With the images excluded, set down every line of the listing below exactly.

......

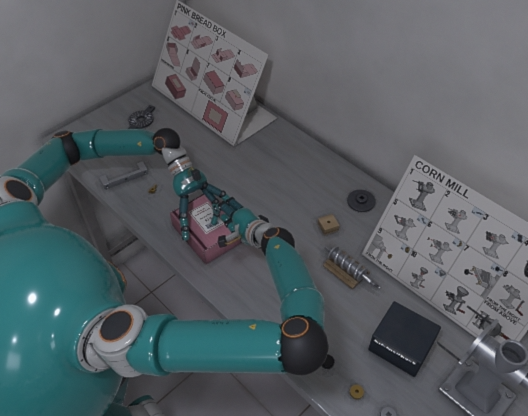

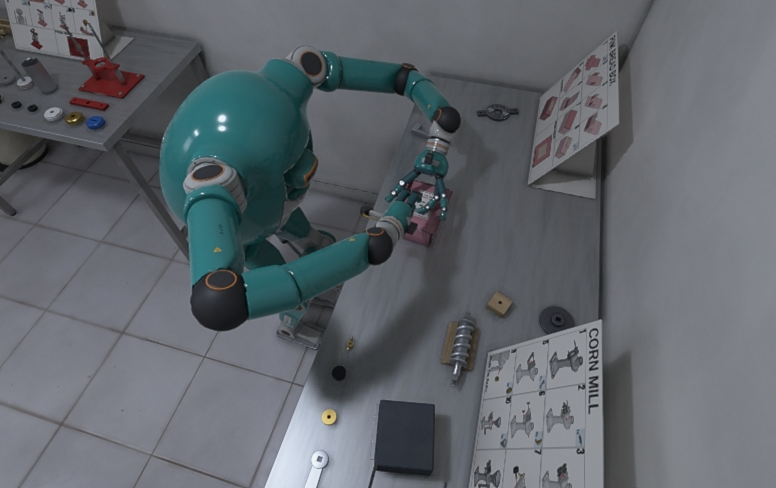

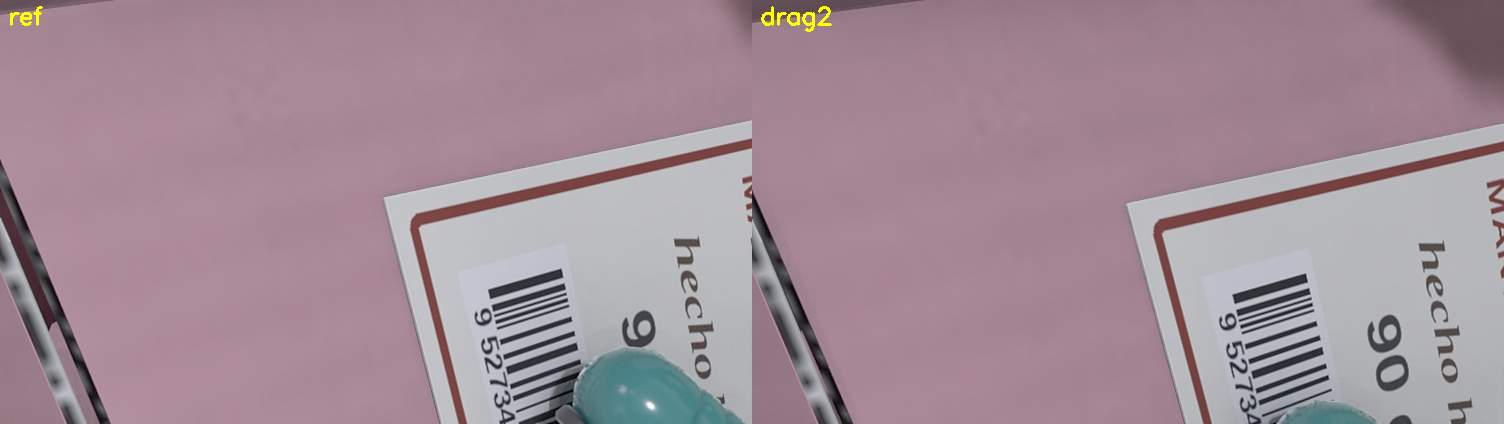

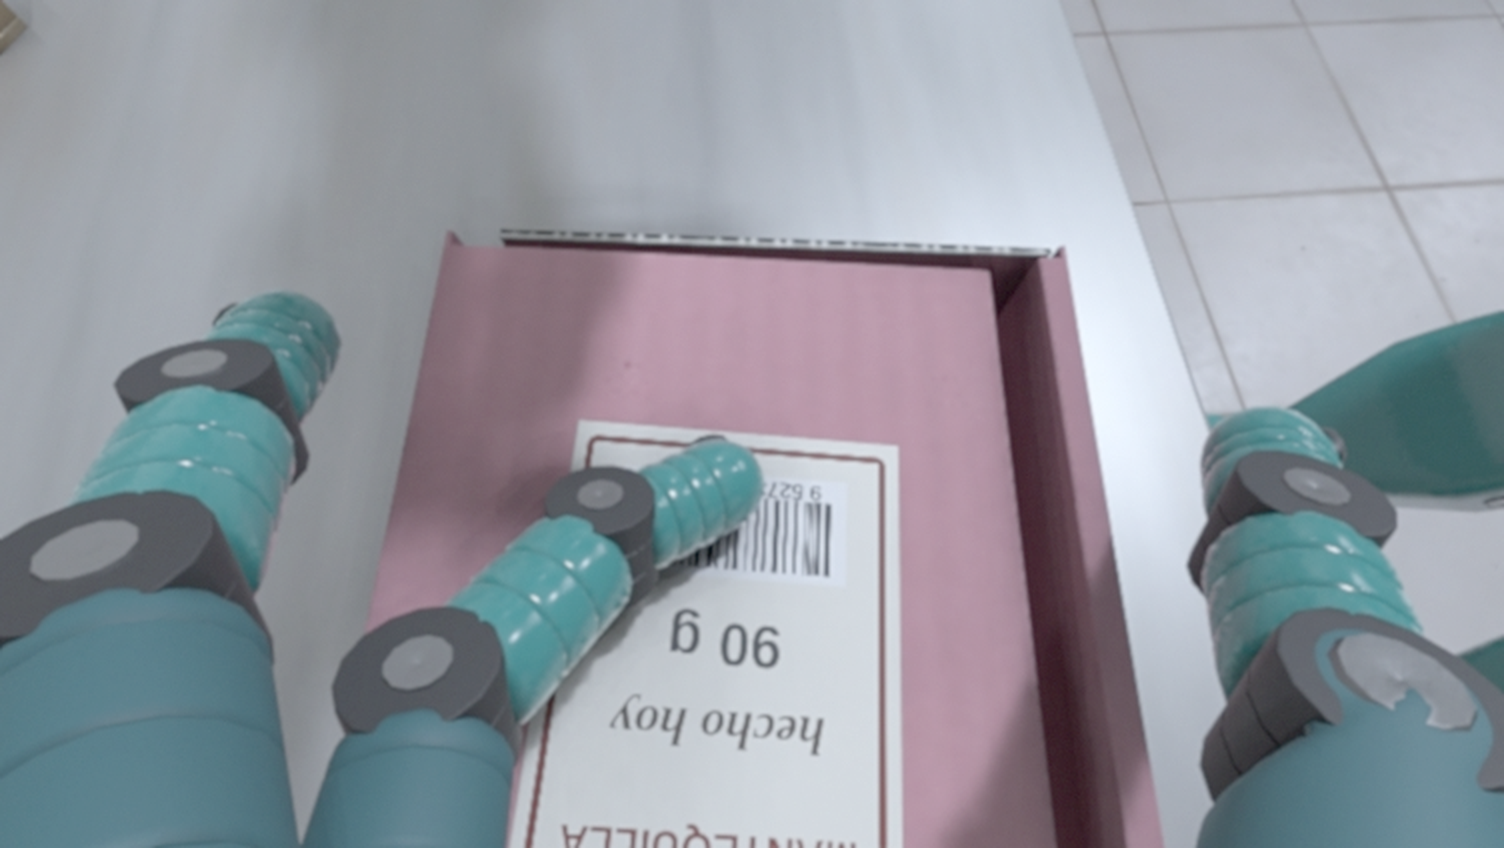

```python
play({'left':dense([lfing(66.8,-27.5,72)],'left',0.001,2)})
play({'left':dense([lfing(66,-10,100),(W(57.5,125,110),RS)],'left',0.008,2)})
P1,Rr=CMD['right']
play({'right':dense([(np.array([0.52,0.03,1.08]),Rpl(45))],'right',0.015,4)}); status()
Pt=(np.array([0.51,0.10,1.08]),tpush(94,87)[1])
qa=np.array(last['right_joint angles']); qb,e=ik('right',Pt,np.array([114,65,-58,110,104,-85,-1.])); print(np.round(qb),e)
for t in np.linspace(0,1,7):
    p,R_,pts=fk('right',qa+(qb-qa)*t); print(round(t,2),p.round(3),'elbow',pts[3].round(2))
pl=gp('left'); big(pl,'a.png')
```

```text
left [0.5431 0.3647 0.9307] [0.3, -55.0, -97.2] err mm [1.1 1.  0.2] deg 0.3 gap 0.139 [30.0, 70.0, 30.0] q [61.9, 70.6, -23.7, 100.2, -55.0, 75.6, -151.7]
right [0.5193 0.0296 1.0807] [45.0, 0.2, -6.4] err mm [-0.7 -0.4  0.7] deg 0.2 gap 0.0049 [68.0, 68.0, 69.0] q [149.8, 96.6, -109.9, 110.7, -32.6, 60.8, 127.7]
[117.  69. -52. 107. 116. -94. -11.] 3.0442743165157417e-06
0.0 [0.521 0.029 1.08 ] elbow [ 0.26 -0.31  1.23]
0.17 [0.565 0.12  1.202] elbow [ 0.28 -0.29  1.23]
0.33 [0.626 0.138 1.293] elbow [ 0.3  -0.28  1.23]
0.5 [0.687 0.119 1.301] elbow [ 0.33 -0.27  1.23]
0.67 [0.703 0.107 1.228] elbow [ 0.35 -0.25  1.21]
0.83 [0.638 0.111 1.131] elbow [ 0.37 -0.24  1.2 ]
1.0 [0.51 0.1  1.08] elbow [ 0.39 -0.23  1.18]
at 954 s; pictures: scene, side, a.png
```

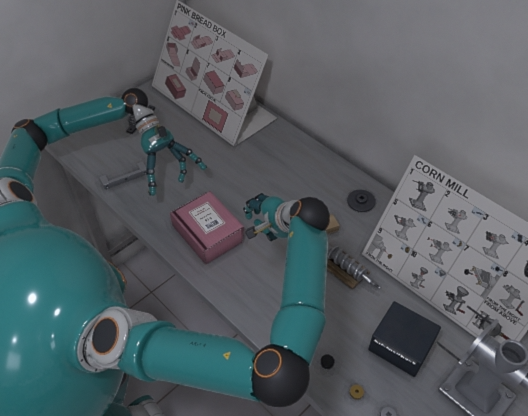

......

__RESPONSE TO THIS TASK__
```python
play({'left':dense([lfing(66.8,-27.5,72)],'left',0.001,2)})
play({'left':dense([lfing(66,-10,100),(W(57.5,125,110),RS)],'left',0.008,2)})
P1,Rr=CMD['right']
play({'right':dense([(np.array([0.52,0.03,1.08]),Rpl(45))],'right',0.015,4)}); status()
Pt=(np.array([0.51,0.10,1.08]),tpush(94,87)[1])
qa=np.array(last['right_joint angles']); qb,e=ik('right',Pt,np.array([114,65,-58,110,104,-85,-1.])); print(np.round(qb),e)
for t in np.linspace(0,1,7):
    p,R_,pts=fk('right',qa+(qb-qa)*t); print(round(t,2),p.round(3),'elbow',pts[3].round(2))
pl=gp('left'); big(pl,'a.png')
```

```text
left [0.5431 0.3647 0.9307] [0.3, -55.0, -97.2] err mm [1.1 1.  0.2] deg 0.3 gap 0.139 [30.0, 70.0, 30.0] q [61.9, 70.6, -23.7, 100.2, -55.0, 75.6, -151.7]
right [0.5193 0.0296 1.0807] [45.0, 0.2, -6.4] err mm [-0.7 -0.4  0.7] deg 0.2 gap 0.0049 [68.0, 68.0, 69.0] q [149.8, 96.6, -109.9, 110.7, -32.6, 60.8, 127.7]
[117.  69. -52. 107. 116. -94. -11.] 3.0442743165157417e-06
0.0 [0.521 0.029 1.08 ] elbow [ 0.26 -0.31  1.23]
0.17 [0.565 0.12  1.202] elbow [ 0.28 -0.29  1.23]
0.33 [0.626 0.138 1.293] elbow [ 0.3  -0.28  1.23]
0.5 [0.687 0.119 1.301] elbow [ 0.33 -0.27  1.23]
0.67 [0.703 0.107 1.228] elbow [ 0.35 -0.25  1.21]
0.83 [0.638 0.111 1.131] elbow [ 0.37 -0.24  1.2 ]
1.0 [0.51 0.1  1.08] elbow [ 0.39 -0.23  1.18]
at 954 s; pictures: scene, side, a.png
```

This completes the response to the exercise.